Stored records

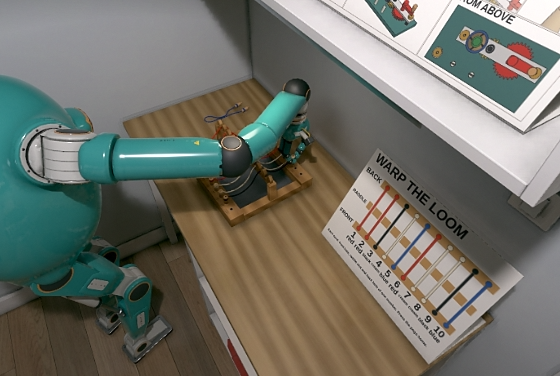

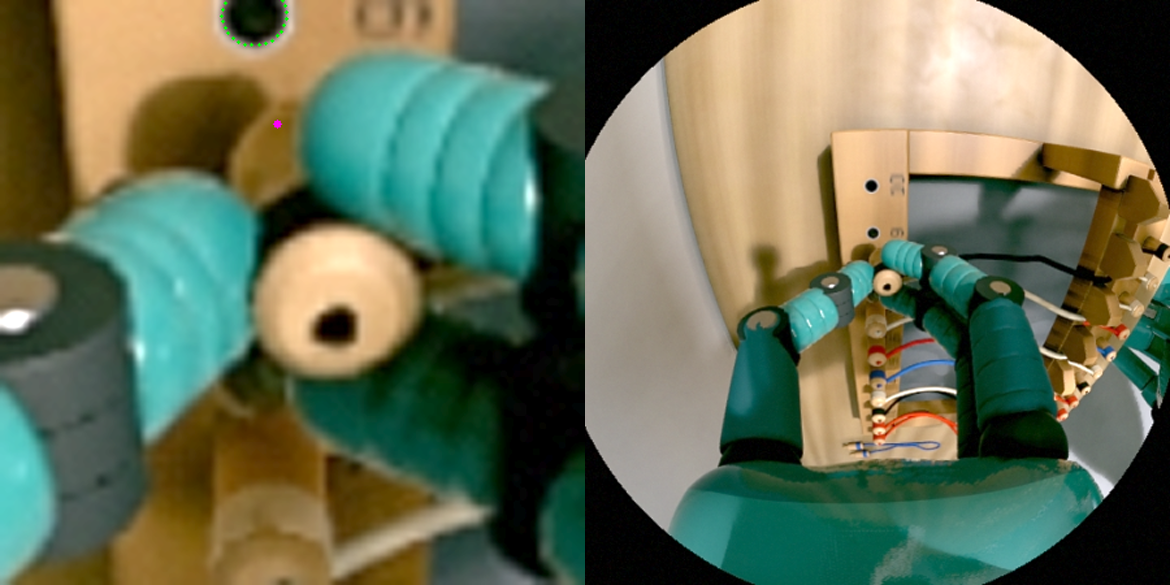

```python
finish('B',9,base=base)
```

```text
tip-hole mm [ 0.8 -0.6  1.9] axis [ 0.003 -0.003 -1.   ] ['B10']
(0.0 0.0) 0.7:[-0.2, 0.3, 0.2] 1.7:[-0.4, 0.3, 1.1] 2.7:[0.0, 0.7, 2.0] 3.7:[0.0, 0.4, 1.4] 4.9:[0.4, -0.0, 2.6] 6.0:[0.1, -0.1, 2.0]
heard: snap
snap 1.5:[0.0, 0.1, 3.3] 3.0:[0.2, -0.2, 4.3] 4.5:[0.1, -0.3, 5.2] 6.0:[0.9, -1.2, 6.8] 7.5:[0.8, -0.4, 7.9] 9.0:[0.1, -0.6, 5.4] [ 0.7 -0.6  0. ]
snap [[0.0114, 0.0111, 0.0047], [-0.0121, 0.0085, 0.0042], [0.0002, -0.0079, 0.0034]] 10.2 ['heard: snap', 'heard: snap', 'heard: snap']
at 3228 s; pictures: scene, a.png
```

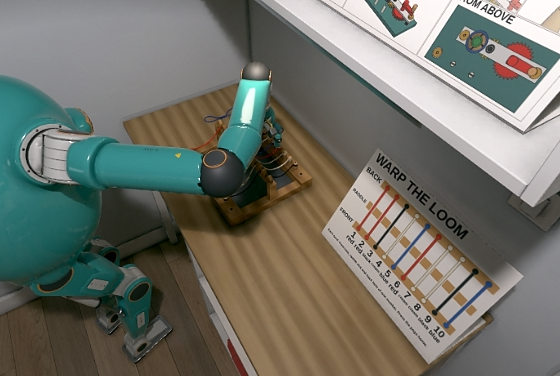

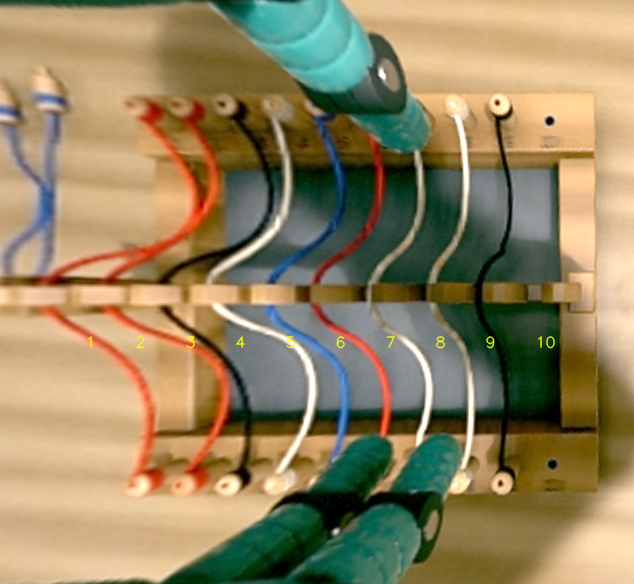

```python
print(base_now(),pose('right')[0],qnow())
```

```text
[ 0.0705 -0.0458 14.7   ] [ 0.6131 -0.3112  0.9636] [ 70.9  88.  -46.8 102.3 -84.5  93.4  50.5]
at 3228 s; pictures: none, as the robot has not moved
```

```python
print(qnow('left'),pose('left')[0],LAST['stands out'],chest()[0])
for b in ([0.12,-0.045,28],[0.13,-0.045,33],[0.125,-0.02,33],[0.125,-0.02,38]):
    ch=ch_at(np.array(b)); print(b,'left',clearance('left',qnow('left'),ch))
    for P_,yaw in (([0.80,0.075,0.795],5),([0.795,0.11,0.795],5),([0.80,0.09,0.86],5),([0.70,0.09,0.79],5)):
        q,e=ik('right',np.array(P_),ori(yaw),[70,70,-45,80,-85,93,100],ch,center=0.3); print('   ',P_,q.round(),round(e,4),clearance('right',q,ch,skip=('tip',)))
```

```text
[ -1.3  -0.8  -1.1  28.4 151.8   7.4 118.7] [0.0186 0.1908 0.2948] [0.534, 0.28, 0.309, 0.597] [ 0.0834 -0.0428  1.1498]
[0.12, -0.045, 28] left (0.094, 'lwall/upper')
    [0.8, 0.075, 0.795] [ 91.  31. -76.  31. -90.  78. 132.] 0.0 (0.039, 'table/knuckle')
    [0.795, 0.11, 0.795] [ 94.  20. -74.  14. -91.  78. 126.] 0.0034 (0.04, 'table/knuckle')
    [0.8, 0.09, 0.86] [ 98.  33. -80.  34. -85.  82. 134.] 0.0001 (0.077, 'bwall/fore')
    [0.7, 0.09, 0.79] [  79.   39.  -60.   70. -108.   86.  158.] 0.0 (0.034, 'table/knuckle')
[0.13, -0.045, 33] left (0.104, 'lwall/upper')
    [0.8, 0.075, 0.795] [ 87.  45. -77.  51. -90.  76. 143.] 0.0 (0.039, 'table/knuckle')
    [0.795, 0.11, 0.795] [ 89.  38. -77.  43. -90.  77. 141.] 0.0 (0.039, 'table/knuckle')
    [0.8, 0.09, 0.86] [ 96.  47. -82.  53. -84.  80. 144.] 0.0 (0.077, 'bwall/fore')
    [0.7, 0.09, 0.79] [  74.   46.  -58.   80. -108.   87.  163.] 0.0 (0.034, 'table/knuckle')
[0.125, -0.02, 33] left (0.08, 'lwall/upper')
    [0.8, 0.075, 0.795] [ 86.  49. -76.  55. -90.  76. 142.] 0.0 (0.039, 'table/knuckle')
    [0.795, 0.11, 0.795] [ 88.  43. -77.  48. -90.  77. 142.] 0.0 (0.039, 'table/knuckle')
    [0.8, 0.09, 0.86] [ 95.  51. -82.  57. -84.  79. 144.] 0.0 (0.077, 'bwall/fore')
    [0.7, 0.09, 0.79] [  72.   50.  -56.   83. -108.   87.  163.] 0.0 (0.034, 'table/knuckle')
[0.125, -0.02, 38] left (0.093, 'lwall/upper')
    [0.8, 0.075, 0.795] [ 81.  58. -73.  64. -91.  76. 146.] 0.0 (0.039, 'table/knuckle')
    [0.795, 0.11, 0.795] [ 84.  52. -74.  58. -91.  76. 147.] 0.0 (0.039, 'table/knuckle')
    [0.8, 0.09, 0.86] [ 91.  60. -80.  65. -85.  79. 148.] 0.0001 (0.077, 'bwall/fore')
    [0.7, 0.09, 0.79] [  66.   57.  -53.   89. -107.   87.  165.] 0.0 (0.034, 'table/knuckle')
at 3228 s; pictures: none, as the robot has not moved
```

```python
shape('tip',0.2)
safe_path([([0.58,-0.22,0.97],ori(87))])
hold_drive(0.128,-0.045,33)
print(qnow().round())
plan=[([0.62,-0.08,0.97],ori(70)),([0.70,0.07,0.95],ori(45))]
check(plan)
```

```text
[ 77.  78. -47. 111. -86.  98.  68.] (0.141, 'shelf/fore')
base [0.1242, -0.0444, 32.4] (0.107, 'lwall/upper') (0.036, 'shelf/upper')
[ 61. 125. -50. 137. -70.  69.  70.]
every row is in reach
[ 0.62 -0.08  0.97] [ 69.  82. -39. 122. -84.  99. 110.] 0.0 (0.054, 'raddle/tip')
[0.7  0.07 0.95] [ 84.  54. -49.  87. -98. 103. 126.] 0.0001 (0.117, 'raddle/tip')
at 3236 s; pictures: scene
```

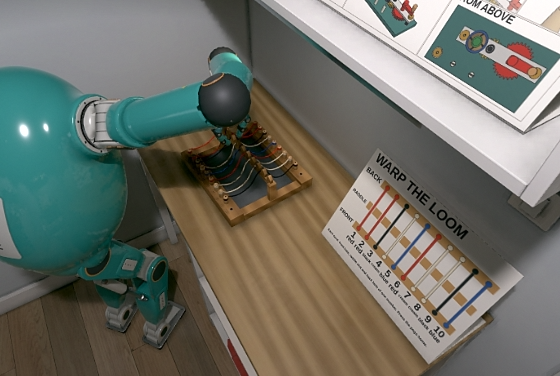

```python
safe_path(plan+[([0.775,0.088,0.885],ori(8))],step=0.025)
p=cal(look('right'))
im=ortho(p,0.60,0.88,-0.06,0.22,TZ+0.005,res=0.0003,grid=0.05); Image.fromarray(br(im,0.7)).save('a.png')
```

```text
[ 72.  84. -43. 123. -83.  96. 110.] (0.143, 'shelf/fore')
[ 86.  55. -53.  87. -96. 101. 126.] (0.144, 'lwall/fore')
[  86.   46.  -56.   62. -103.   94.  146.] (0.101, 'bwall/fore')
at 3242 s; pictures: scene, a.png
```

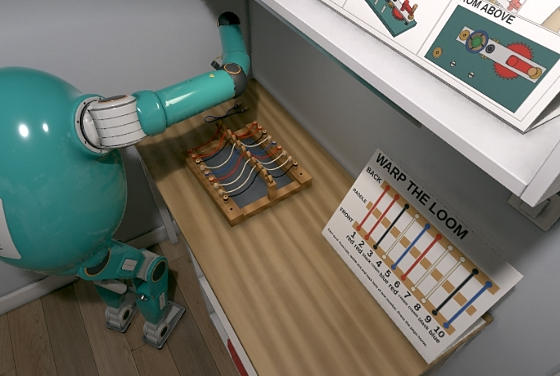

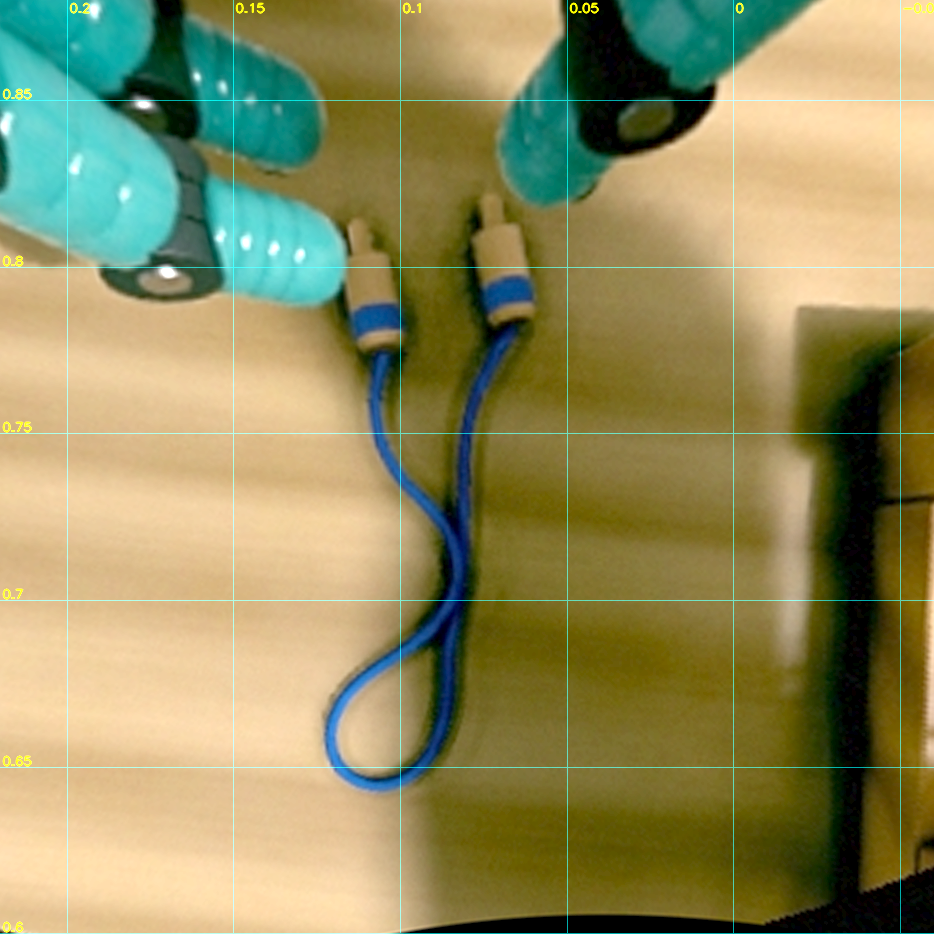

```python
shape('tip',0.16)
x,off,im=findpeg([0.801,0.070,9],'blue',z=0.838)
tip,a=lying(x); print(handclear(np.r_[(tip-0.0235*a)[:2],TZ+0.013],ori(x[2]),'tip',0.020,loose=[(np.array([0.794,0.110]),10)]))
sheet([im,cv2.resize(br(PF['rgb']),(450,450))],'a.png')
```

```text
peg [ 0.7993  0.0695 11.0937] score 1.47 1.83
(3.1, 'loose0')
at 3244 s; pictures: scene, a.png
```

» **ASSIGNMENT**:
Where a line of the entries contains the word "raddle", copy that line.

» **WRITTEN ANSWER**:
[ 0.62 -0.08  0.97] [ 69.  82. -39. 122. -84.  99. 110.] 0.0 (0.054, 'raddle/tip')
[0.7  0.07 0.95] [ 84.  54. -49.  87. -98. 103. 126.] 0.0001 (0.117, 'raddle/tip')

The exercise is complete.